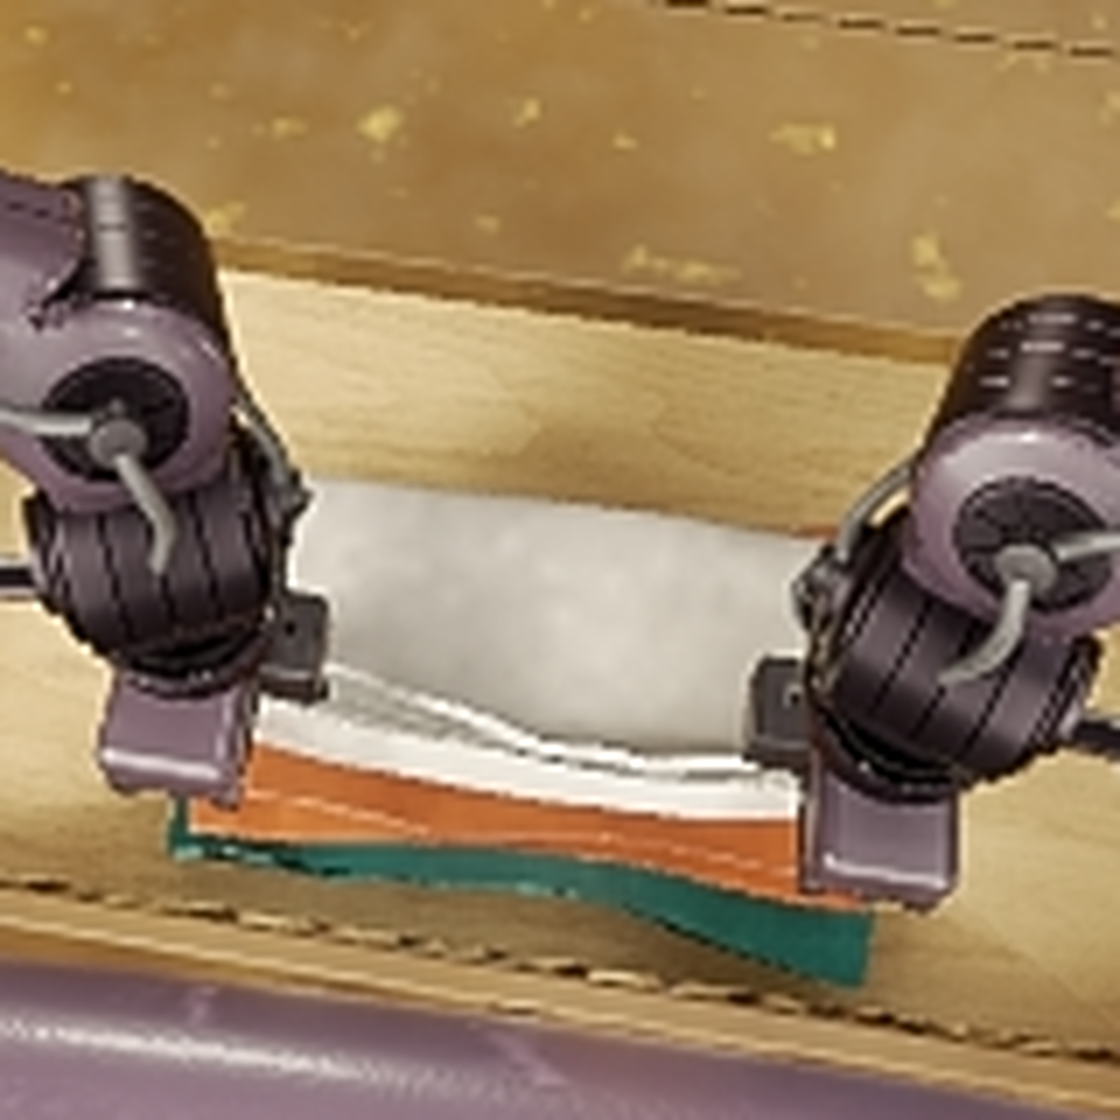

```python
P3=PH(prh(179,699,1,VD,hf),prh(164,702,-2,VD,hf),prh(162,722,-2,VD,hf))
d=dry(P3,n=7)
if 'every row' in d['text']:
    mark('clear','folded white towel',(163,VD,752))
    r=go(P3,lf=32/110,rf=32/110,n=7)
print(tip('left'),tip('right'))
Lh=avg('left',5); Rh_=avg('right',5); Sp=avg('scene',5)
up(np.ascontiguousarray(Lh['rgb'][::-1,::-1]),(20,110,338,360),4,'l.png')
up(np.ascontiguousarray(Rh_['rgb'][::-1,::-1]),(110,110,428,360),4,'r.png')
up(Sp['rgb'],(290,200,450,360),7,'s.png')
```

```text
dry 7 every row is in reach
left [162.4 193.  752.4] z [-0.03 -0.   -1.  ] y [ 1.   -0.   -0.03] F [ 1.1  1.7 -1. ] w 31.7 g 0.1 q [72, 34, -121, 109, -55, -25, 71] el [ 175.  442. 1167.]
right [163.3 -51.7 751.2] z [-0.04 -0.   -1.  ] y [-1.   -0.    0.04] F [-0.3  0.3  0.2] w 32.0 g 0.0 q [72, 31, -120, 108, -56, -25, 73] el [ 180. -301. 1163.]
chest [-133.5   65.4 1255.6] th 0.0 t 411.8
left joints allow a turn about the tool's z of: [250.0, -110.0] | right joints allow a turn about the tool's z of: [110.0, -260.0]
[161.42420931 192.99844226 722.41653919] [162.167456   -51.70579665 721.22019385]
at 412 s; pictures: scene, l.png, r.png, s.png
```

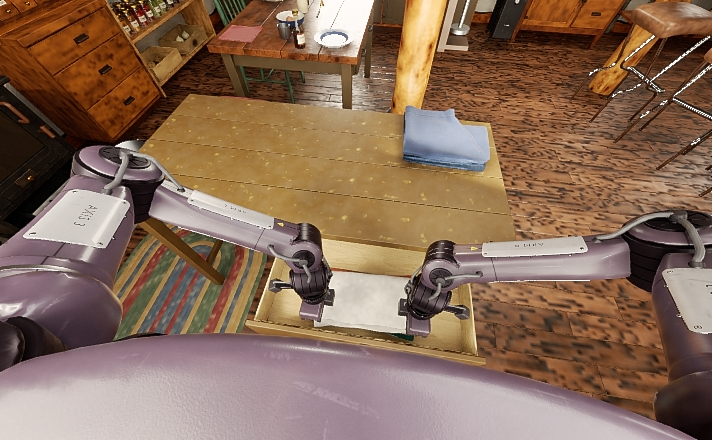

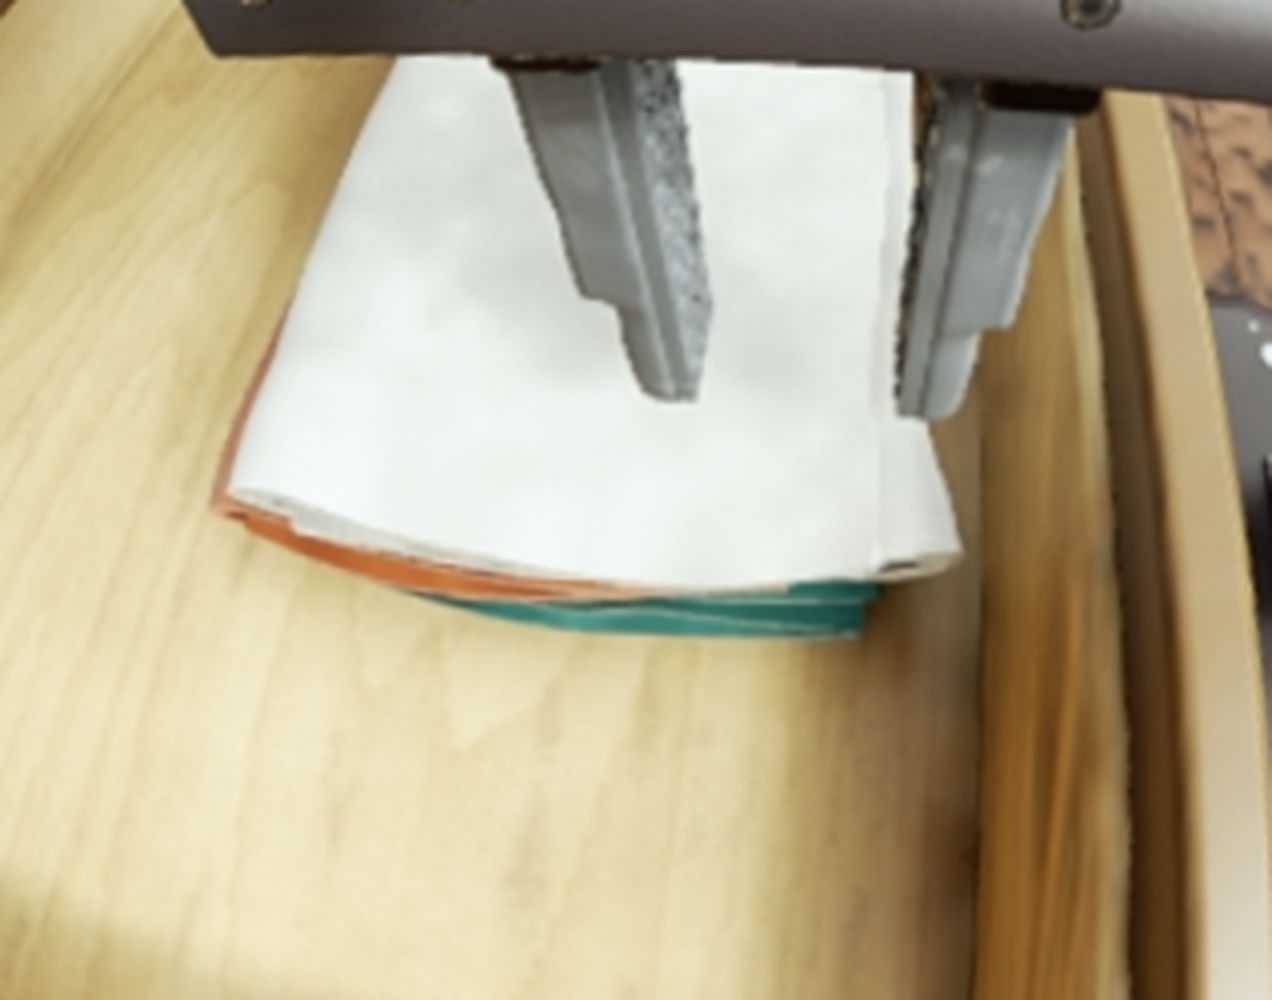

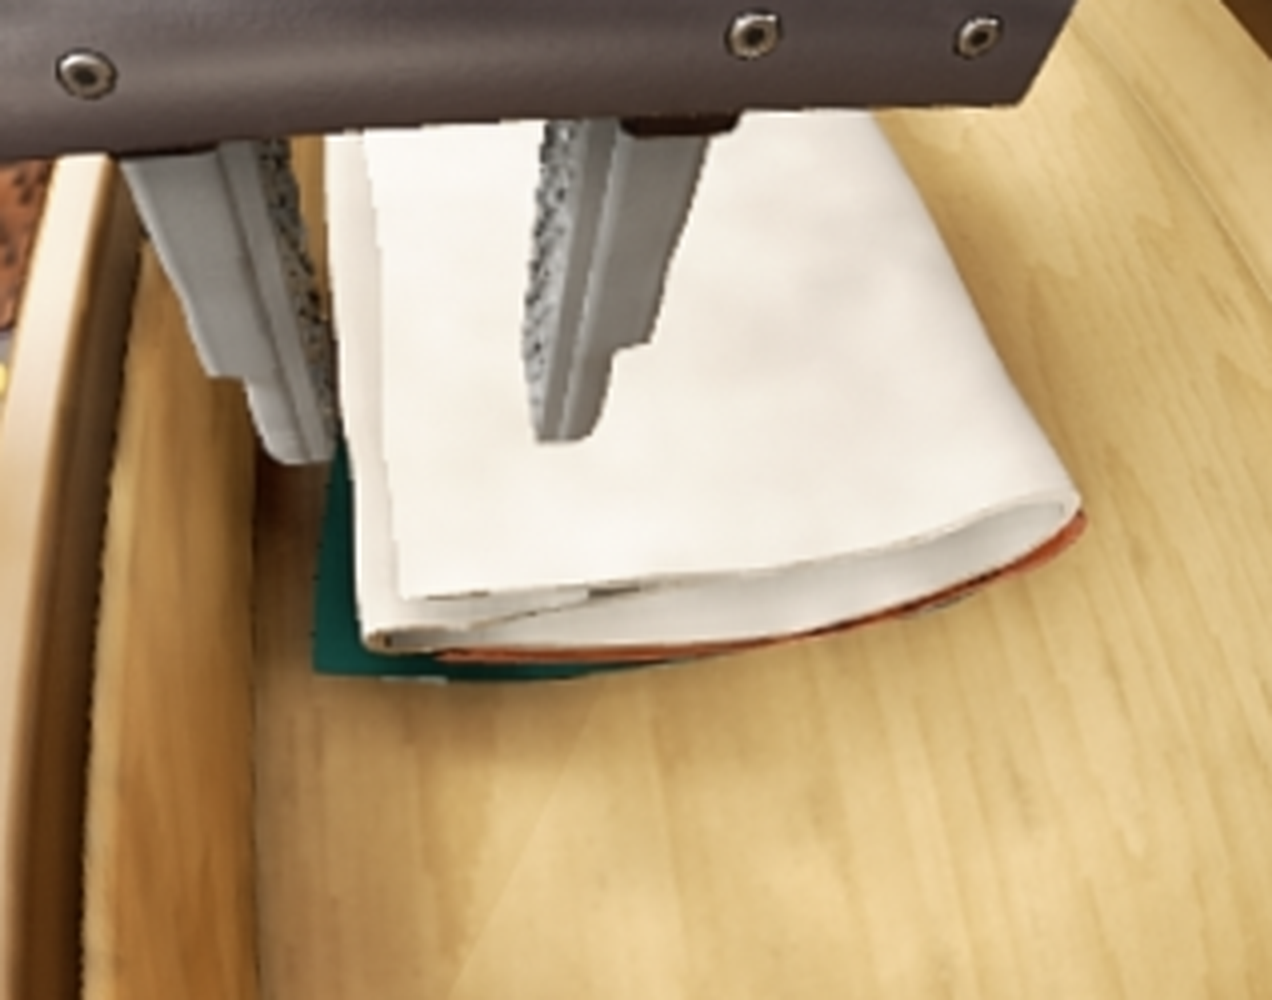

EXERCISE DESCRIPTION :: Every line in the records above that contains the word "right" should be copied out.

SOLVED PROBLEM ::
print(tip('left'),tip('right'))
Lh=avg('left',5); Rh_=avg('right',5); Sp=avg('scene',5)
right [163.3 -51.7 751.2] z [-0.04 -0.   -1.  ] y [-1.   -0.    0.04] F [-0.3  0.3  0.2] w 32.0 g 0.0 q [72, 31, -120, 108, -56, -25, 73] el [ 180. -301. 1163.]
left joints allow a turn about the tool's z of: [250.0, -110.0] | right joints allow a turn about the tool's z of: [110.0, -260.0]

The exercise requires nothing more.